As if she could control that.
“Bettina, even you do not cry in public.”
He was right. It was much too unseemly and would attract all the damned attention they were trying to avoid.
“Then let’s go home, Harry. Not because I want to but because I have to tell you about the argument I had with Osterman. And what in the world did the duchess say that made you laugh that way? Not at all ladylike, Harry.”
“She told me that having grandchildren was so much more fun than the children themselves.”
“You laughed at that? I do not think she meant to be funny. Her three younger children have been nothing but an embarrassment to her.”
“Lowb
ray’s heir is a fine man. I knew him at school.”
“Harry, I said her three younger children.” Bettina stopped her horse and, perforce, Harry slowed beside her. “The duchess’s second son ran off with a married woman. Her daughter has chronic hiccoughs and cannot be in society, and her youngest daughter is so obese she cannot ride a horse. Believe me, there is nothing funny about having one child beyond the social pale and two daughters who will obviously never marry.”
“You told me nothing about her,” Harry said, with quiet vehemence. “How was I to know? Men do not gossip over such trifles.”
“Stop acting so superior.” Bettina nudged her horse, and they moved on, smiling and nodding to acquaintances but not stopping to talk. “I have had enough of this for now. When we are home I will tell you what Osterman said, and then I want to hold Cameron and pretend that everything is all right.”

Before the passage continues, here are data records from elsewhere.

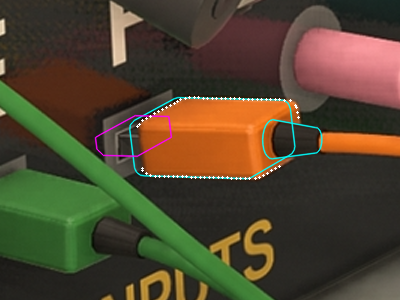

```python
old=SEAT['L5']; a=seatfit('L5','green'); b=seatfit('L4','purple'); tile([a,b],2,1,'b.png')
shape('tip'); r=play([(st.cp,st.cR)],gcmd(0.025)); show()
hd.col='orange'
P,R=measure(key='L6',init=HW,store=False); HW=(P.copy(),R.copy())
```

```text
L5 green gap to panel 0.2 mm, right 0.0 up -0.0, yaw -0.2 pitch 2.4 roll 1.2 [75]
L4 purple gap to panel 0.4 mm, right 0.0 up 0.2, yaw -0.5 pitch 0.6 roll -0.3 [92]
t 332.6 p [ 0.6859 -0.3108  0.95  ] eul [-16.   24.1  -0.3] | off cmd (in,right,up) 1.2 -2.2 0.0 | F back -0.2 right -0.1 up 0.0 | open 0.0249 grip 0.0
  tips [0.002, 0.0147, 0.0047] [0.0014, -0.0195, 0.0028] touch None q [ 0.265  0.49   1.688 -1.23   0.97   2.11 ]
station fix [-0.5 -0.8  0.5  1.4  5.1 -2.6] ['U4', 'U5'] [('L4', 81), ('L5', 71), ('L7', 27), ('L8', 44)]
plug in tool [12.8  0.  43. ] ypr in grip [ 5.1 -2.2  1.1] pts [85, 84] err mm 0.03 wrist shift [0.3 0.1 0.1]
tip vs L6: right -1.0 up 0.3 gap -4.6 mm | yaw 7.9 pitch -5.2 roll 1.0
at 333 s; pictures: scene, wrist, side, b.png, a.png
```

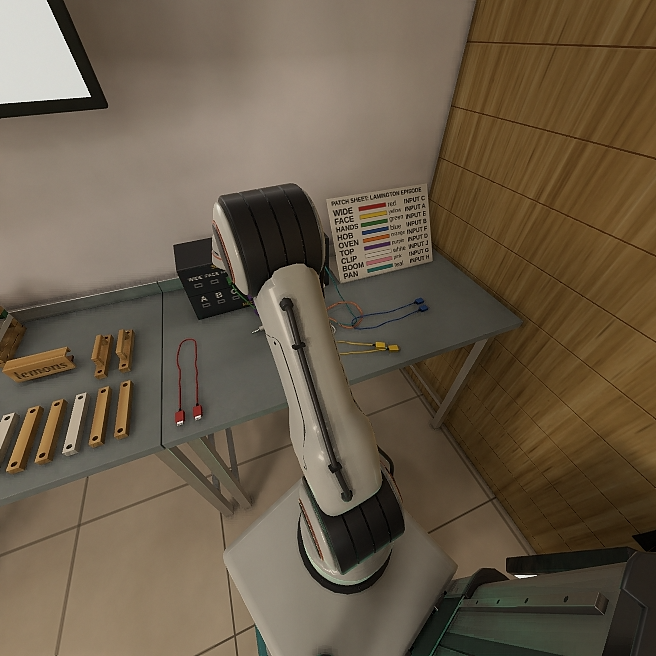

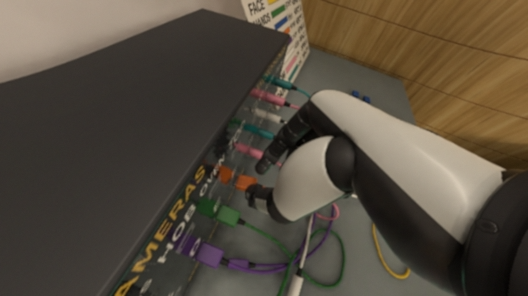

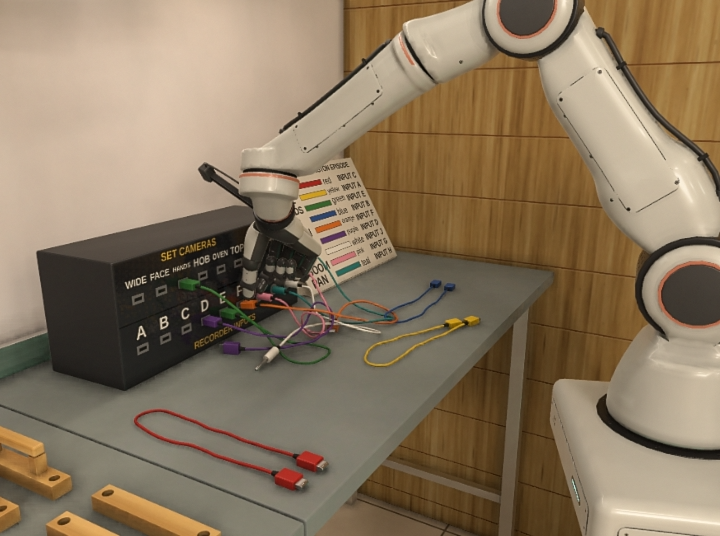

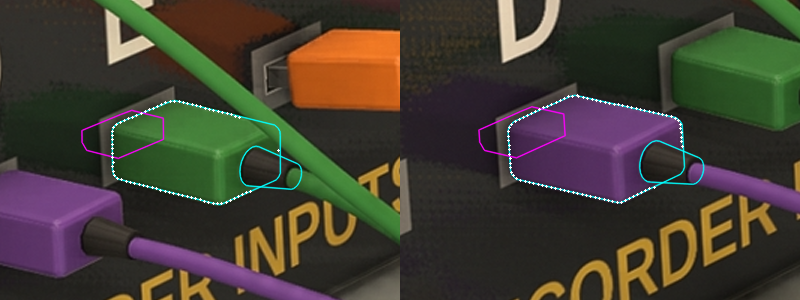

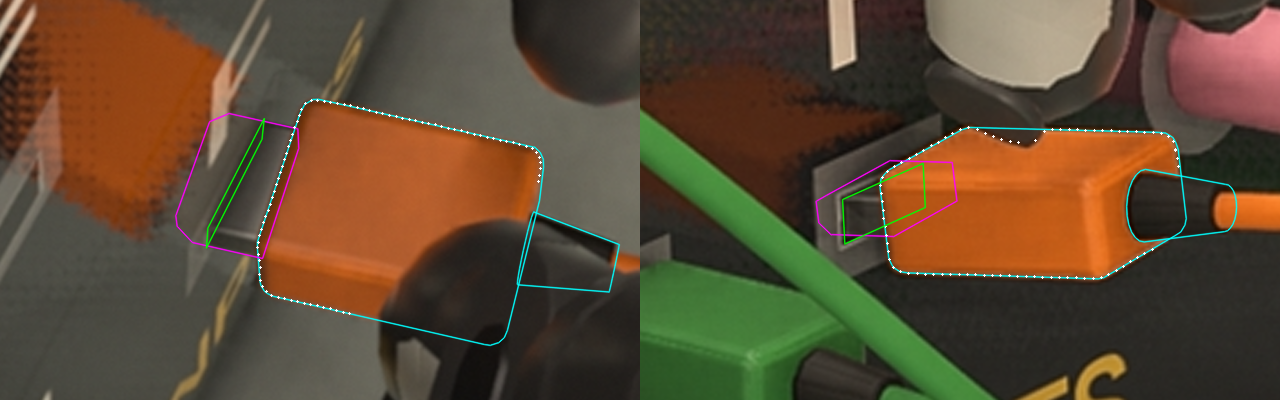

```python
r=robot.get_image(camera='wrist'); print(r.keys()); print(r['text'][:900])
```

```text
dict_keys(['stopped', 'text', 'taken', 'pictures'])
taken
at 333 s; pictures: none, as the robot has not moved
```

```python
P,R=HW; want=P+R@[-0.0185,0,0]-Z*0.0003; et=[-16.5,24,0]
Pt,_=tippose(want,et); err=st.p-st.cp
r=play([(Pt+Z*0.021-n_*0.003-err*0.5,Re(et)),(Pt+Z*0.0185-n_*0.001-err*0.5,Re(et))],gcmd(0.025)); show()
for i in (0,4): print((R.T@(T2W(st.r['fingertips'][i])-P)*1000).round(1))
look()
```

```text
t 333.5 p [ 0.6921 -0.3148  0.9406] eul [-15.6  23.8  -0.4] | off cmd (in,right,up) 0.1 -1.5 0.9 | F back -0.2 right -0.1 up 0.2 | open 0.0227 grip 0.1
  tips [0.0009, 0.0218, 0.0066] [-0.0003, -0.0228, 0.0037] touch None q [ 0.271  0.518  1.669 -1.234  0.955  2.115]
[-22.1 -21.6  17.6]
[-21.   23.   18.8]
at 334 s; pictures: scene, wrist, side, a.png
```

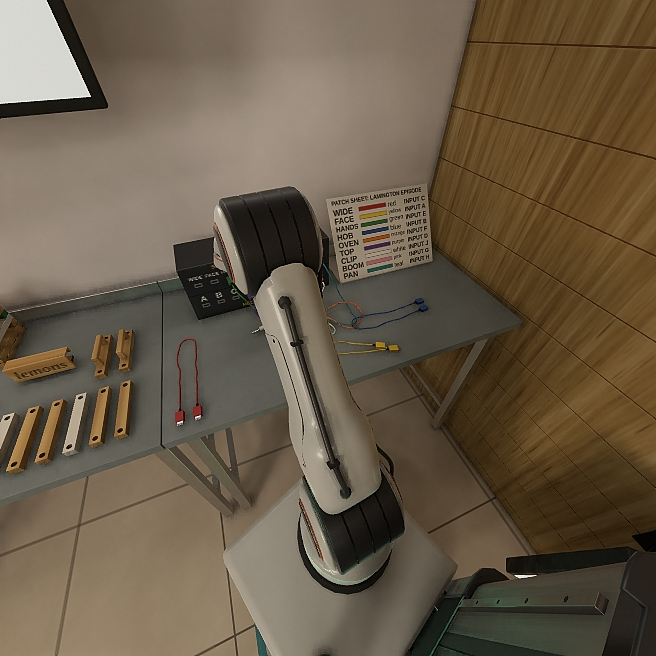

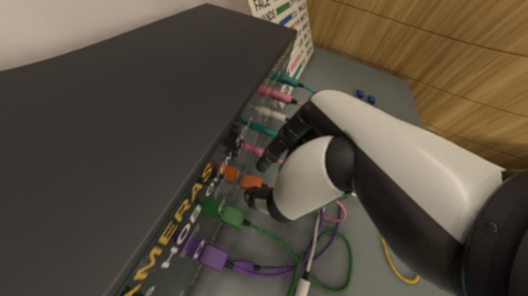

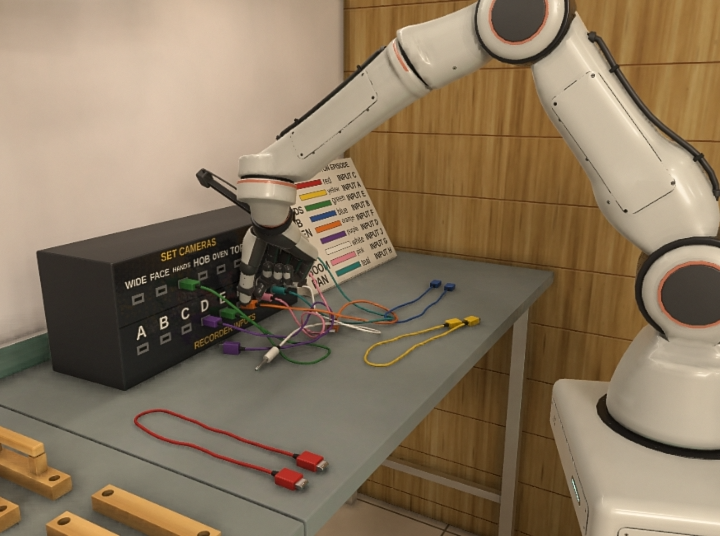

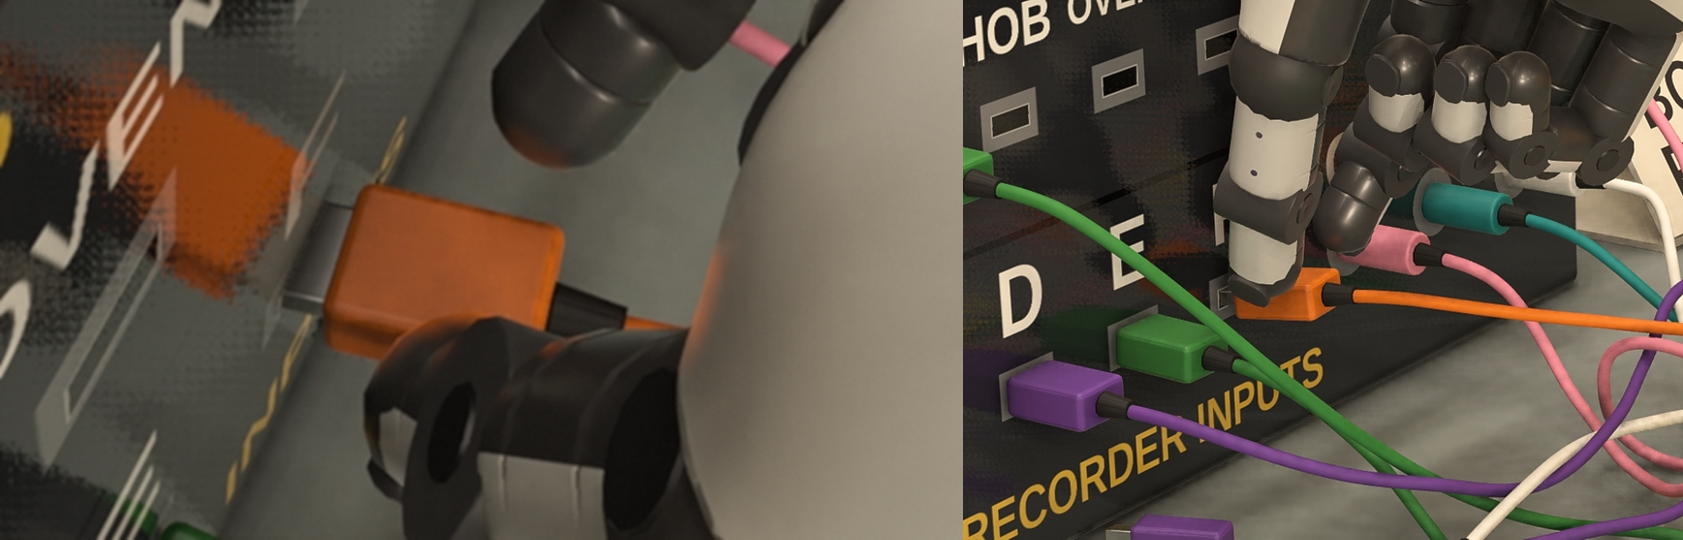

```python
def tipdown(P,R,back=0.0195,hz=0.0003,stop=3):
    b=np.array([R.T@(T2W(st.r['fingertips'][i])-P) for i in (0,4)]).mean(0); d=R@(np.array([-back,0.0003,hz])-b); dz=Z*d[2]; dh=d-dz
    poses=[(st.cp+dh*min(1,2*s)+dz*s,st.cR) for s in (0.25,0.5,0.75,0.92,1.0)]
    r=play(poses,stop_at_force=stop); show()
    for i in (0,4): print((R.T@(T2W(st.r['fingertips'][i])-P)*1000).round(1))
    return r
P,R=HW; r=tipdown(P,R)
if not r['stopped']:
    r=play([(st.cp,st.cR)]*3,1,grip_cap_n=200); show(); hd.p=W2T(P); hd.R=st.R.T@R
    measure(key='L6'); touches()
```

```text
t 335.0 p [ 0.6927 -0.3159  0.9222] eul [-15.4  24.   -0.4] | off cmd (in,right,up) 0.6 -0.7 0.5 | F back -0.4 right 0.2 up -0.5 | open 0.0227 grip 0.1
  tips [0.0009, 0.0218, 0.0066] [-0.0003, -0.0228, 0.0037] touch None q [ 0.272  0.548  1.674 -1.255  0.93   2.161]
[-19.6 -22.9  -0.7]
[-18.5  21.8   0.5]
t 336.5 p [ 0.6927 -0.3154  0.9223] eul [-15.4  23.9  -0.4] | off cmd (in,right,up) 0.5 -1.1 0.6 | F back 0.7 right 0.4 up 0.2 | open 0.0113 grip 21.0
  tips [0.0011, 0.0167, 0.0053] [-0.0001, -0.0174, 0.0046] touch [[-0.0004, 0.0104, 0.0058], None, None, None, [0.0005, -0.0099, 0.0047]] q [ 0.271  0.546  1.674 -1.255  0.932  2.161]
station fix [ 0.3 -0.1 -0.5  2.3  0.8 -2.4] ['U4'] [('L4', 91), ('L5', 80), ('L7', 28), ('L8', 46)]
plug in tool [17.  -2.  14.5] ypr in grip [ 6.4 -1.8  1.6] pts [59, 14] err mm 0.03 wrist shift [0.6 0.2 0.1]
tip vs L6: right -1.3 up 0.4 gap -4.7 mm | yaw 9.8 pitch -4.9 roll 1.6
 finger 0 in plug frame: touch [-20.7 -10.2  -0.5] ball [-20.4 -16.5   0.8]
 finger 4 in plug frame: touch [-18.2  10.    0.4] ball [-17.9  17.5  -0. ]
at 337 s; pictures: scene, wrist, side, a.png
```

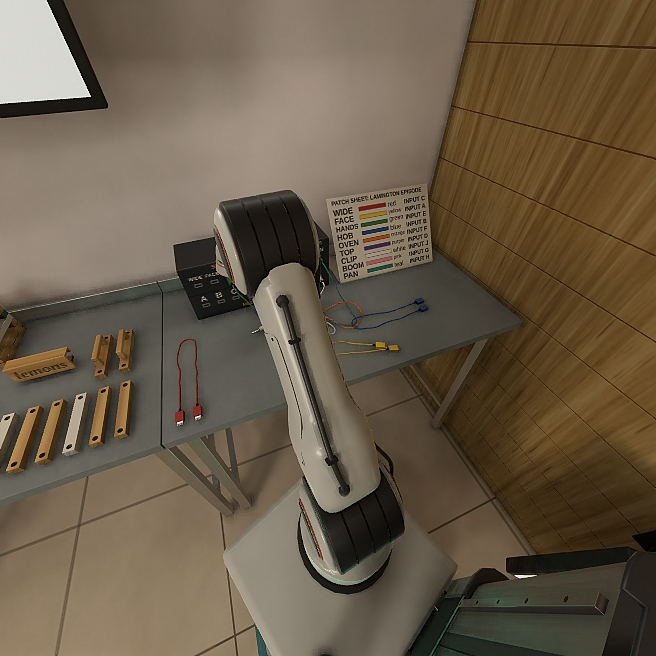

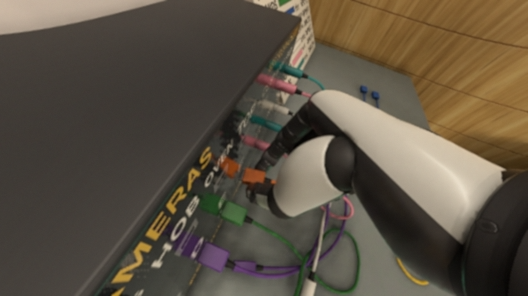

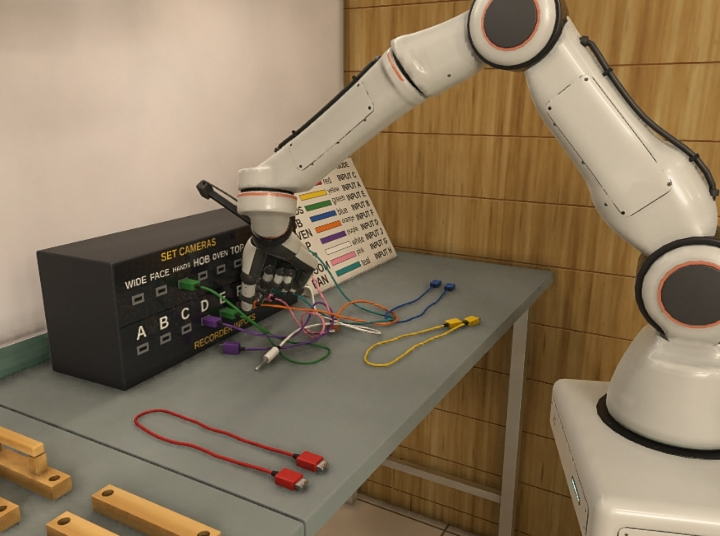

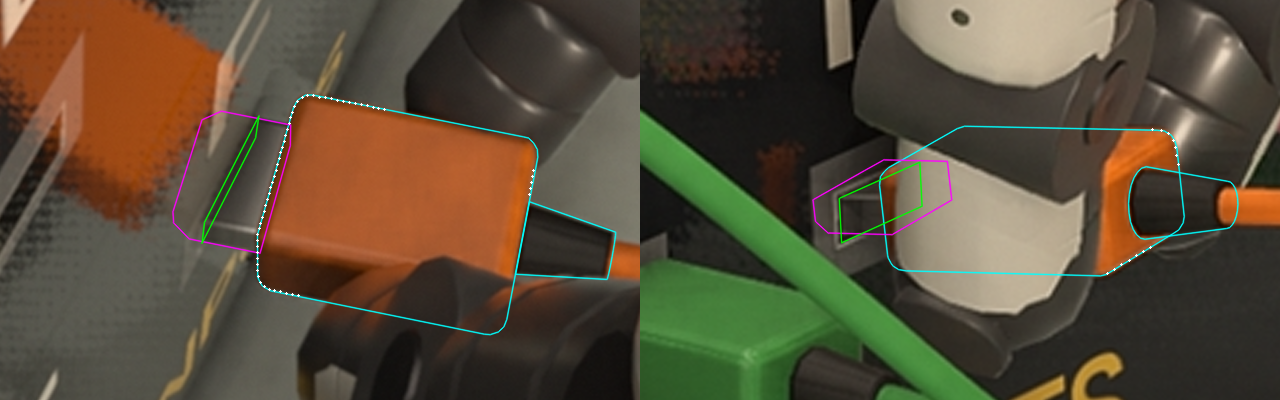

“Which means I will go visit our son, and you will retire to the earl’s study and read the Edinburgh Review or the papers.”
Bettina missed her baby and wanted to spend more time with him than the miserly ten minutes each morning. How could Harry stand to see so little of the boy? Unless he did not care for the child any more than as his heir.
The first night of this curse, alone in bed and afraid of sleep, Bettina had consoled herself with the idea that the purpose of this nonsense was to help her to understand Harry better. But the fact was that being in his body really did not give her any more understanding of how his mind worked than she had before.
What was the point of this then? She wondered if she would ever find out.
Six
They rode the rest of the way from the park to Fell House in silence, negotiating the heavy street traffic with care.
Once in the front hall, Bettina reminded her husband, “Before you go to see Cameron, come into the study. I would have a word with you, my dear.” Harry followed Bettina into his study.